TRA GOL E RECUPERI È TUTTO ESAGERATO COME BELLINGHAM...
Una pioggia di gol – 12 in tre partite, otto in una sola – e un’onda anomala di recuperi: è il bilancio della giornata di ieri al Mondiale. Inghilterra-Iran si è chiusa con otto reti,
6-2 per gli inglesi, e con 27 minuti complessivi di prolungamento, 14 nel primo tempo e 13 nella ripresa. L’infortunio del portiere iraniano al principio del match è costato abbastanza minutaggio, ma non vale come spiegazione. Anche Olanda-Senegal ha avuto una coda di 9 minuti oltre il novantesimo. Usa-Galles, incontro di chiusura, si è trascinato per quasi 11 minuti. Una tendenza troppo netta per essere casuale, dietro l’apparenza c’è un’ indicazione forte della Fifa, come detto mesi fa da Infantino. Stop alle manfrine e alle finzioni, nulla di quel che si perde andrà sprecato, e pazienza se il recupero assumerà i volumi di quasi due supplementari, come in Inghilterra-Iran. È una marcia di avvicinamento al tempo effettivo?

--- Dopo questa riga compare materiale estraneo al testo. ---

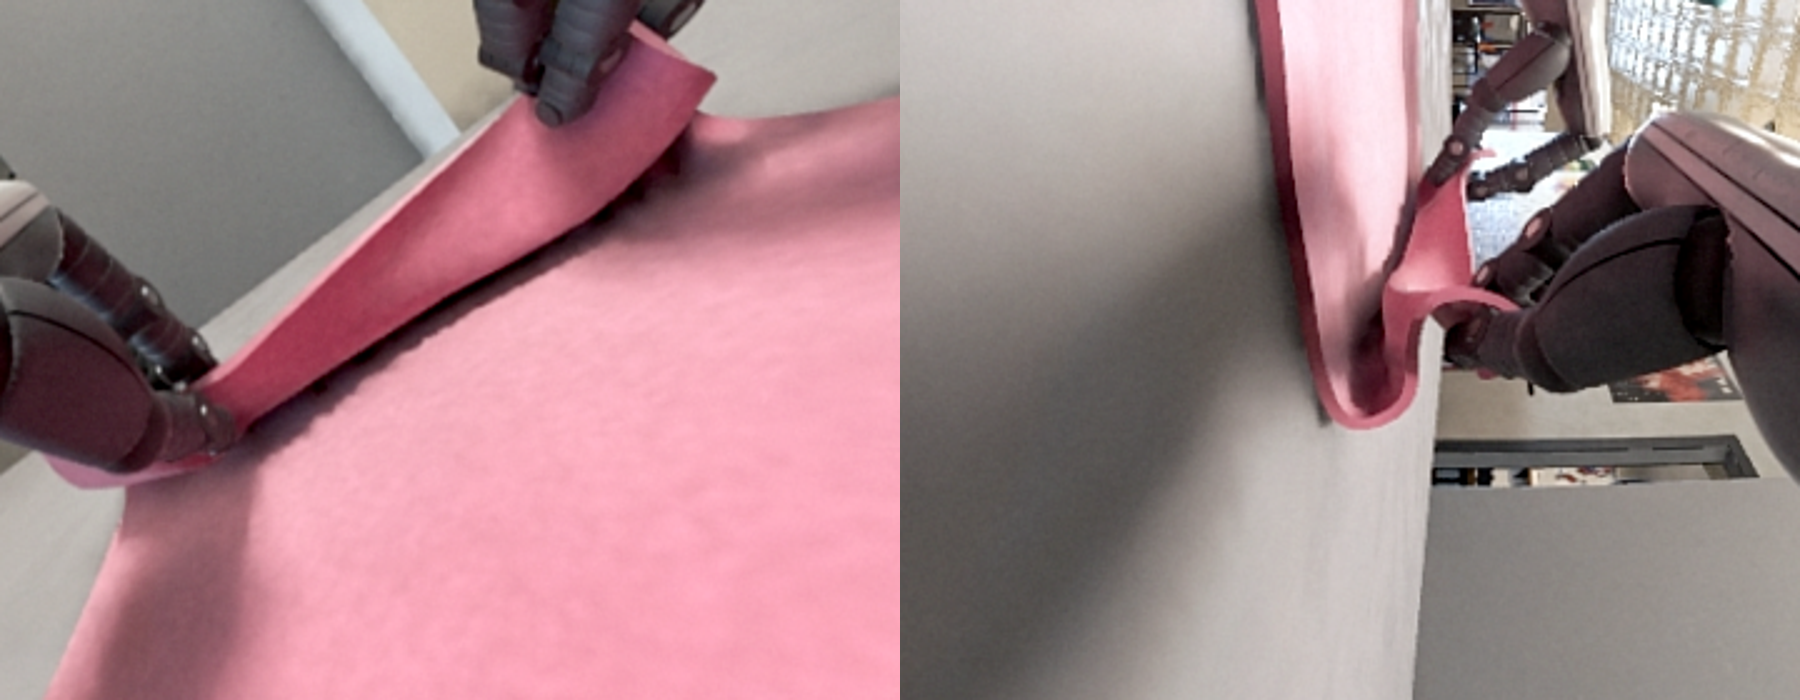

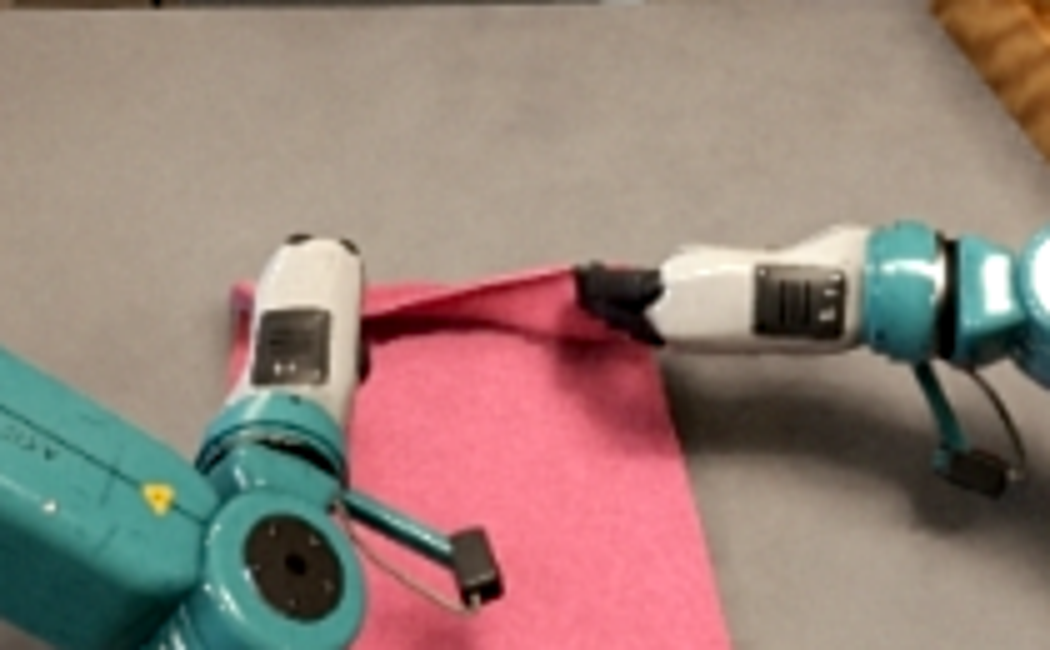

L’inno ripudiato dall’Iran è stata l’emozione più forte. Ieri pomeriggio, ora di Doha, quando i giocatori della nazionale in maglia rossa si sono rifiutati di cantare, in tanti si sono sentiti iraniani. Un gesto politico potente, un messaggio al mondo: da mesi in Iran i giovani, specie le ragazze, si ribellano alla teocrazia degli ayatollah, alla loro ferocia medioevale, e inseguono l’utopia della libertà,
dell’affrancamento dall’oscurantismo. L’Inghilterra ha vinto per 6-2 e non poteva finire in altro modo, abissi tecnici separano le due squadre. Non c’è stata partita, ma l’Iran merita ogni comprensione, i suoi giocatori avevano il cuore spaccato e la mente altrove. Medhi Taremi ha segnato due gol, il primo con un tiro bello e potente, il secondo su rigore. Azmoun, giocatore simbolo, solidale con i rivoltosi, ha colpito una traversa. Taremi gioca nel Porto avversario dell’Inter negli ottavi di Champions, Simone Inzaghi avrà preso nota. Contesto ingombrante, avversario in balia dei sentimenti: è difficile tarare l’Inghilterra, a tratti troppo bella e dominante. Quante volte ci siamo detti che sarebbe stata la volta buona dell’Inghilterra, quante volte ci siamo scottati. Gli inglesi hanno vinto in una sola occasione, il Mondiale del 1966 a casa loro, e per avvicinarsi a un altro trofeo hanno dovuto aspettare il secondo Europeo in patria, nel 2021. Sono stati battuti dall’Italia soltanto ai rigori, forse sono pronti. La storia manda dei segnali: il Qatar è un ex protettorato britannico, indipendente dal 1971, particolari minimi che vanno nella direzione di un’Inghilterra almeno da podio. Sembra che i giovani di Gareth Southgate abbiano salito un altro gradino della scala. I nomi sono i soliti: Bellingham, Saka, Rice, Mount e Rashford, che giovane giovane non è più. Ha brillato Jude
Bellingham, 19enne di potenzialità non ancora classificabili, centrocampista universale. In giornate come ieri,
Una tendenza che non è casuale: con i tempi allungati spariranno manfrine e finzioni?
Bellingham sembra un giocatore prestato al presente, planato dal futuro per mostrare come si giocherà tra dieci o vent’anni. Manterrà quel che promette? La domanda vale per l’Inghilterra intera.
Olanda-Senegal è stata decisa dalle incertezze di Edouard Mendy, il portiere senegalese del Chelsea. Un equilibrio costante, spezzato verso la fine dalle indecisioni africane. L’Olanda ha vinto alla maniera di Van Gaal, con la strategia del logoramento. Ha resistito alla fisicità del Senegal fino a individuare e colpire il punto di rottura.
Stati Uniti-Galles si è chiusa in parità. Americani in vantaggio con Timothy Weah, figlio di George, ex centravanti del Milan, Pallone d’Oro ‘95. Weah senior, oggi presidente della Liberia, non ha mai giocato un Mondiale perché il suo Paese non si è mai qualificato. Weah junior è nato a New York, ha cittadinanza americana e francese, e ha subito colmato la lacuna familiare. Gareth Bale ha fabbricato il pareggio gallese, ha sempre quest’aura del fenomeno che sarebbe potuto essere e che non è stato. L’incompiutezza come scelta.